You see, the single most distracting factor is called Facebook (there are many others, I assure you). You wake up every good morning with good intentions of doing some path breaking, jaw dropping research. But, what goes with your morning cup of coffee is the compulsive need to look at the tiny red button that tells you the number of comments and messages you have on Facebook. I would not be writing this post if things stopped there. Between classes and meetings, there is this compulsive need to stay abreast of what is happening in other people’s lives. We “comment” on pictures where we are not to be found, “like” status messages from friends that have no significance to us whatsoever, “join” communities on “How to train your adviser” or “PhD sucks”, “poke” people we would never talk to in parties, and constantly check not just the comments of others made to others, but the comments to the comments that others made on a post where we commented. The professor who claimed you were bad with numbers was crazy. For some inexplicable reason, you cannot remember the principles of matrices or determinants you learnt in your last class, but clearly remembered the number of comments and likes your recent update on “I am going to have an awesome time in Yellowstone next weekend” garnered. There is this constant need to update status messages multiple times a day, to check updates from others, to post albums every now and then giving others a glimpse of your awesome life, and deriving narcissistic pleasure by updating the world on the minutest detail like “Worked out at the gym for 2 hours” (who cares?), or “my baby loved eating strawberries today, yumm yumm !!” (20 out of 25 comments for this post would be “awwwwww”). You suddenly know of everything and everyone, the Bangla aaNtel kobita that man you met just once writes (which you hardly understand), that friend of a friend’s friend you don’t know, but still stalk on Facebook, or the menu and guest list of the last potluck party you missed, whose pictures were just posted.
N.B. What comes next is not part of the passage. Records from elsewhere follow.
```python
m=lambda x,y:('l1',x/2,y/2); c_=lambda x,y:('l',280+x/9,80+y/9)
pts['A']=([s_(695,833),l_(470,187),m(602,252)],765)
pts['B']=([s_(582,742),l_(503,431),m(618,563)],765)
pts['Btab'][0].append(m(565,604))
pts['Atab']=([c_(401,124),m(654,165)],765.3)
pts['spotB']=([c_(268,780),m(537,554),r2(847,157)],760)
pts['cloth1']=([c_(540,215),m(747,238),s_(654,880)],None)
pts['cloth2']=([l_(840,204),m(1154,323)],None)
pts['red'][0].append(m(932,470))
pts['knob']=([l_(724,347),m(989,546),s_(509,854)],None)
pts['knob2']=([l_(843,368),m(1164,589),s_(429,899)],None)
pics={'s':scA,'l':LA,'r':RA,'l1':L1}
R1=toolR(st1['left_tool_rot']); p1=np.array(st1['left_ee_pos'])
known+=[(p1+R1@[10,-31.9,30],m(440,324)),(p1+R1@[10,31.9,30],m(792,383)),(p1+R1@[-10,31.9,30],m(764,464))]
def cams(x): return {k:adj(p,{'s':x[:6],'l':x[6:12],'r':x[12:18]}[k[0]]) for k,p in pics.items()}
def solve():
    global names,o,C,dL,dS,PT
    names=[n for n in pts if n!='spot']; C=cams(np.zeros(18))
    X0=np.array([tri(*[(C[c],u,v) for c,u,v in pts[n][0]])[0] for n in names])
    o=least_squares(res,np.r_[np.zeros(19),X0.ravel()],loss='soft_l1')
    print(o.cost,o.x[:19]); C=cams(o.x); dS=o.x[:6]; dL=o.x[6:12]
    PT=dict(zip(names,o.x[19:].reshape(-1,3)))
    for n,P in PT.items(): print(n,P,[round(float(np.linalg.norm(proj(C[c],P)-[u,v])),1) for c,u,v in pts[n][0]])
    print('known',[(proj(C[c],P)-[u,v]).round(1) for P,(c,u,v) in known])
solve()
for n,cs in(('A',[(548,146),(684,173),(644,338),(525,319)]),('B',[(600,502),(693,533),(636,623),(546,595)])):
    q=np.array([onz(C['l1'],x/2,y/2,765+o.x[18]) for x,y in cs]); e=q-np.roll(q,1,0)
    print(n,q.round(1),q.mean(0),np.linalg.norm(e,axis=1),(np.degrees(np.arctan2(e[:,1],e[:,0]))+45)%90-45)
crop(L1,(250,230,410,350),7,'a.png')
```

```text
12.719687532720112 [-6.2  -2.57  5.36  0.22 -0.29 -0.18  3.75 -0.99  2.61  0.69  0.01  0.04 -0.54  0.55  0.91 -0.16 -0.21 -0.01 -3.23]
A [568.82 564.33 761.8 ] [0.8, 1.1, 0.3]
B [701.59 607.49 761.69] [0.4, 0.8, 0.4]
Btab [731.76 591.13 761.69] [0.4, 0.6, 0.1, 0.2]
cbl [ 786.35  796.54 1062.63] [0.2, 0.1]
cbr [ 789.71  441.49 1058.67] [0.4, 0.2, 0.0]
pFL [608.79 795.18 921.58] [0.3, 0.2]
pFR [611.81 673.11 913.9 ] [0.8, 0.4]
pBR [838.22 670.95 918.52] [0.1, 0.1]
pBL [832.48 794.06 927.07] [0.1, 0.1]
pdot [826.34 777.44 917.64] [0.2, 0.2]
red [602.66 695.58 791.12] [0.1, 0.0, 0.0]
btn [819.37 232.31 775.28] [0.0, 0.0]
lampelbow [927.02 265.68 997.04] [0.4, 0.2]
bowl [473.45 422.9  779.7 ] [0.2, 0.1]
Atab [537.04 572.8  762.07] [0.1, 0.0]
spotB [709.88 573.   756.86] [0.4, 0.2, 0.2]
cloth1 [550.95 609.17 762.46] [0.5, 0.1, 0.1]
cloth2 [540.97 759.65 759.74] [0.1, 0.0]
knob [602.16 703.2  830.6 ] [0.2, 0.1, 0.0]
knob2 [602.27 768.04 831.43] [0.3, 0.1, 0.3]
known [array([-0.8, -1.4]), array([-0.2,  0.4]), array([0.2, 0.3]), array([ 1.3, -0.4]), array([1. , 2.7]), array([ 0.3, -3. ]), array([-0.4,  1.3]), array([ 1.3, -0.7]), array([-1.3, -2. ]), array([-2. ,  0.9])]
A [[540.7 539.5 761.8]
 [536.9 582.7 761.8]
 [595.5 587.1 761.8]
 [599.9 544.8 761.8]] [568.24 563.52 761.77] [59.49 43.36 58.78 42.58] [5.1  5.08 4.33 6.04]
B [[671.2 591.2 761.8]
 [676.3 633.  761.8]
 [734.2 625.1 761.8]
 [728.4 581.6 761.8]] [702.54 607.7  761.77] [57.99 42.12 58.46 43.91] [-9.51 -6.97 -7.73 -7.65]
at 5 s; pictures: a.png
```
Things do not stop on Facebook. There are the blogs you read everyday, comment, and comment to the comment the previous commentator makes. You read news, you read other people’s secrets on Postsecret (to be fair, I do it only on Sundays). There is this compulsive need to check weather, not just where you live, but in some remote place like Ullhasnagar you might visit in future someday. There is random browsing on Craigslist, Amazon, and Yelp. You need to know of every possible deal in the city. You are still debating whether to cast a wider net on Google Plus and Twitter. Linkedin is constantly sending you updates about the people you recently added. Netflix is suggesting movies you should watch, based on the recent ratings you posted. There is a bunch of emails from stores and services you subscribed to. The local confectionary is giving away free cookies with purchases of $20 or more. There is this long email chain going on (45 emails and counting) about the upcoming Bijoya Sammelani potluck in 2 weeks, where the chicks are discussing what color of sarees they should wear, and if they should be color coordinated with their partners. And last, but not the least, the Google chat window is perennially open (who logs out of Gmail?), you constantly eyeballing who is online and who is busy, in the hopes that someone as jobless as you are will be nice enough to say hi.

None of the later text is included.